Bangalore , Sept.5 With credit off-take witnessing continued forward momentum, some banks have approached the Reserve Bank of India with the suggestion to treat floating provisions as part of Tier one capital. Currently only equity, general reserves and long-term borrowings in the form of perpetual bonds are treated as Tier one capital. Floating provisions, which are excess provisions created beyond the actual requirement, are treated as Tier two capital. These are meant to meet future contingencies - non-performing assets and depreciation of investments. Bankers, however, say that with annual credit growth continuing at over 30 per cent, there was an urgent requirement of capital. The bulk of the credit growth was in rural regions, mostly in the farm and rural infrastructure sectors. Besides, some banks are also pushing for refinancing of farm loans in the unorganised sector.
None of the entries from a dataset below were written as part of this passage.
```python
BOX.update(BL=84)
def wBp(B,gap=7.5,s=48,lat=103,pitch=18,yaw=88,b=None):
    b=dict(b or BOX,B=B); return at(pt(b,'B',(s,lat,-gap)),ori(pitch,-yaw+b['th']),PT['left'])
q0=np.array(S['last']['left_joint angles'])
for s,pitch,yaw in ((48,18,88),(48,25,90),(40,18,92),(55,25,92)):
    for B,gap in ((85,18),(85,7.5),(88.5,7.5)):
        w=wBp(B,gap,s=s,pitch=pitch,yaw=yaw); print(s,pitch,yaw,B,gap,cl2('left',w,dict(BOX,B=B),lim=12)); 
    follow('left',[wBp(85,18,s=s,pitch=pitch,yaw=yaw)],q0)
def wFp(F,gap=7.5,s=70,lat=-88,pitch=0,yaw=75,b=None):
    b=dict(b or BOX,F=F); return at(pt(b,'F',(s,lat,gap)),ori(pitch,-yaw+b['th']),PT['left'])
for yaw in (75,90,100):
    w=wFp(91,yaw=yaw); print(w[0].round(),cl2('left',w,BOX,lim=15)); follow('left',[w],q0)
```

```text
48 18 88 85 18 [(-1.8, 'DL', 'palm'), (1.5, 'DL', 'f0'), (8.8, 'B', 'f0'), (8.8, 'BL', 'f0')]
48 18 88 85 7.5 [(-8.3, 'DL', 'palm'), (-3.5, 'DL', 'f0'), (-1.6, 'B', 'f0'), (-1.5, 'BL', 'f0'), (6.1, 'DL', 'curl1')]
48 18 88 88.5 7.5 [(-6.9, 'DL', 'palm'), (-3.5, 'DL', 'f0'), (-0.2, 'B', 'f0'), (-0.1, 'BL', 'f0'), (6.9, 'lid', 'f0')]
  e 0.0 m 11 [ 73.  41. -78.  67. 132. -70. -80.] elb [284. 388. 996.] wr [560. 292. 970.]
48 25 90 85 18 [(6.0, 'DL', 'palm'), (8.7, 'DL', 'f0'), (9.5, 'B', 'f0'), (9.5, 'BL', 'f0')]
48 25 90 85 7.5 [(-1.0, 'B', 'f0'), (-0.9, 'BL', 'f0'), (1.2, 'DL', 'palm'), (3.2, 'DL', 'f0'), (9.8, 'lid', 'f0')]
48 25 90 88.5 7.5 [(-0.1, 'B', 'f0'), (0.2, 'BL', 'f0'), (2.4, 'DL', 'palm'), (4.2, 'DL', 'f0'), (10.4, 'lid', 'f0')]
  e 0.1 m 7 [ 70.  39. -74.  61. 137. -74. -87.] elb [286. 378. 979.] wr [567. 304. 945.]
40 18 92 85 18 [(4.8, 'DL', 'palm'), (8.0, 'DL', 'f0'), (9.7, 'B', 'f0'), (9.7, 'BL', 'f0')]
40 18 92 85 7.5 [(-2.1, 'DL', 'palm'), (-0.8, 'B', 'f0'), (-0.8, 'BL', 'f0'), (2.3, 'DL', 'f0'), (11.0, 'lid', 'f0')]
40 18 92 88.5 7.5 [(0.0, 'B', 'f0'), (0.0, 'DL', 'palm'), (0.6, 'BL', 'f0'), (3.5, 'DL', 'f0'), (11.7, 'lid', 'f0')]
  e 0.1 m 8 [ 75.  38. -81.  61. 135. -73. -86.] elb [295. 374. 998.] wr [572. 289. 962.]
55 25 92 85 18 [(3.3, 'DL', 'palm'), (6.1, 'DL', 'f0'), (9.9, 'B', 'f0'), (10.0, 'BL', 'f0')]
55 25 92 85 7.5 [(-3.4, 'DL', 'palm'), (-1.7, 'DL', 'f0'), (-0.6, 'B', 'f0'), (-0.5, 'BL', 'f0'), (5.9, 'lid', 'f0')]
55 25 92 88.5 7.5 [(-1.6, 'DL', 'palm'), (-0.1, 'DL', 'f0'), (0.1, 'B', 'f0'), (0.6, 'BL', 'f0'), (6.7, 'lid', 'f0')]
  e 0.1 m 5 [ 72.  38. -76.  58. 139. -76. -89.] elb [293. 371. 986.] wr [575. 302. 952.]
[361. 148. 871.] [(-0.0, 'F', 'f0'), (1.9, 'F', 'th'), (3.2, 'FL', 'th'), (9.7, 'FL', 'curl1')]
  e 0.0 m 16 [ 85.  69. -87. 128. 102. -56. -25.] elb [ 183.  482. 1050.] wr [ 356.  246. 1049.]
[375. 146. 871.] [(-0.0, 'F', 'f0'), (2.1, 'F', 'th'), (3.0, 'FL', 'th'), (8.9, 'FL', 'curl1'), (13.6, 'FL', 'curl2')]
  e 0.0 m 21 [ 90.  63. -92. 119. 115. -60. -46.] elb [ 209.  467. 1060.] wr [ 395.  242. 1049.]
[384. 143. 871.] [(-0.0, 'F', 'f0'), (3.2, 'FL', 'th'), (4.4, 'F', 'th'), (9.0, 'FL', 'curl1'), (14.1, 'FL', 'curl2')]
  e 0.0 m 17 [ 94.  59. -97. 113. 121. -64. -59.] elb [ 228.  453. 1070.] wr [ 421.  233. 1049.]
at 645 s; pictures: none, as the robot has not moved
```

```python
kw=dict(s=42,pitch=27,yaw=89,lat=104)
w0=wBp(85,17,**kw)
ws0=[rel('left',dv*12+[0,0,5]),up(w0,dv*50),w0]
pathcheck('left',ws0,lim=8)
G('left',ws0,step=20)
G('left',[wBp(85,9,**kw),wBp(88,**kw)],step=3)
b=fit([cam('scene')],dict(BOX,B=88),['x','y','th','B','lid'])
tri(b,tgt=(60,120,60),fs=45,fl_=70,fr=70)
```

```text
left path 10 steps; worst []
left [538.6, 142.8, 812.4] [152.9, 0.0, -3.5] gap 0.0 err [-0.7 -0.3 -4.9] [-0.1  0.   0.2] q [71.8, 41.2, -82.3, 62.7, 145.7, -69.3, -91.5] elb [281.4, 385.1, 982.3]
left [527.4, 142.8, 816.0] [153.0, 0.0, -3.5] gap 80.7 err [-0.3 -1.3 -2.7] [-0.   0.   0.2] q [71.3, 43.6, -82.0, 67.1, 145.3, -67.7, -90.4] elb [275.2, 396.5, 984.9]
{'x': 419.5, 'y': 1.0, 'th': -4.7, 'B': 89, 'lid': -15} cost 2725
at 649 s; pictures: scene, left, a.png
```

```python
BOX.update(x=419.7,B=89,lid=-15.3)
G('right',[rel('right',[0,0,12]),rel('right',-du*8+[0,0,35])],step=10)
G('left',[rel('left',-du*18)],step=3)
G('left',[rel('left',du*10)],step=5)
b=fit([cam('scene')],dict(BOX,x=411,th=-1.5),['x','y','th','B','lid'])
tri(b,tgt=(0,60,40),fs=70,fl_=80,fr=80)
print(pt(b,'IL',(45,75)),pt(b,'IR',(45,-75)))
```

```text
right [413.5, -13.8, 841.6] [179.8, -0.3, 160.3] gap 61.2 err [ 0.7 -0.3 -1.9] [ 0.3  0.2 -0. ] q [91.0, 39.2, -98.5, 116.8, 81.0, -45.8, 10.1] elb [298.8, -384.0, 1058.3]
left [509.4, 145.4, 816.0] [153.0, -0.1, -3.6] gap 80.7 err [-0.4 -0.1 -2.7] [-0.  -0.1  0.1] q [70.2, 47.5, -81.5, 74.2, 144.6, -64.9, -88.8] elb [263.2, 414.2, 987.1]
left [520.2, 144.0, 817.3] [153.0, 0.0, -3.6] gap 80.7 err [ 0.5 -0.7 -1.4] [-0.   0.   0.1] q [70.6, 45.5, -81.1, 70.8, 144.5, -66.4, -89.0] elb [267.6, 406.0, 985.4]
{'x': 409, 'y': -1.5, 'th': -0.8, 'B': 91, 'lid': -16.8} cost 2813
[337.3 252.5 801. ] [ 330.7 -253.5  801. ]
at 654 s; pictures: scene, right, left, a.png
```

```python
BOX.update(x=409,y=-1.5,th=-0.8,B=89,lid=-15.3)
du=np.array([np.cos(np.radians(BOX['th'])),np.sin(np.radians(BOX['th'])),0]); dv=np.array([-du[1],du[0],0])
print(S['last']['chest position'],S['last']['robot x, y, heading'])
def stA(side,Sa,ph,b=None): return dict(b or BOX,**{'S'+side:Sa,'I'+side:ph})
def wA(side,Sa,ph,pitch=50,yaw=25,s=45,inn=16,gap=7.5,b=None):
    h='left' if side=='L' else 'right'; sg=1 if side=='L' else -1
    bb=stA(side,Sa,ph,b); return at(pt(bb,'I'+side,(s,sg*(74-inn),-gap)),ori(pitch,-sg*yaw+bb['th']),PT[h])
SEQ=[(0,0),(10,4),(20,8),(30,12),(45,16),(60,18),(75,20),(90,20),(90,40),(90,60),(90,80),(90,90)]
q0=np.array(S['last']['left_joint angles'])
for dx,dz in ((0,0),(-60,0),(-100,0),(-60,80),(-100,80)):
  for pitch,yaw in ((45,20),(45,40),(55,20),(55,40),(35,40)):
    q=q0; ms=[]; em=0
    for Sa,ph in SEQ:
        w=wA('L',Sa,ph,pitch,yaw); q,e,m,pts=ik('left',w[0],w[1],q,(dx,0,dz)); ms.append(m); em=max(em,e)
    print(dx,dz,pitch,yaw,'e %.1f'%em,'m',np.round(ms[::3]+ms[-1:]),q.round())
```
Bankers said access to equity funds could breach the government-holding requirement of 51 per cent for some banks.
Perpetual bonds
Although banks can raise Tier one funds through issue of perpetual bonds, there were long-term cost implications, bankers said. The last few rounds of Tier two borrowings were made at rates close to 9 per cent, with step-up options of another 50-75 basis points after 10 years. For perpetual bonds, the pricing would be even higher as such instruments are open ended. Also, not many banks are keen to tap the external commercial borrowings for perpetual bonds markets unless they have substantial foreign operations or foreign currency assets. Further, bankers said there were issues relating to maintenance of reserve ratios. Barring equity funds, all outside liabilities, including perpetual bonds, are treated as net demand and time liabilities and therefore subject to maintenance of reserve ratios, both SLR and CRR. As a result many PSU banks are reluctant to make perpetual bond issues. Bankers instead want floating provisions treated as part of Tier one capital. They said that the provisions were created out of their net revenues. Therefore they are qualified as Tier one capital, as floating/excess provisions comprised part of the reserves, they added.
Extra leeway
Changing the accounting treatment of the provisions, they added, would also benefit some banks that have hit the government-holding ceiling, as it would provide additional leeway for raising Tier two funds. Currently Tier two capital can be raised up to 100 per cent of Tier one capital. This would enable them to sustain the current pace of credit expansion, the bankers added.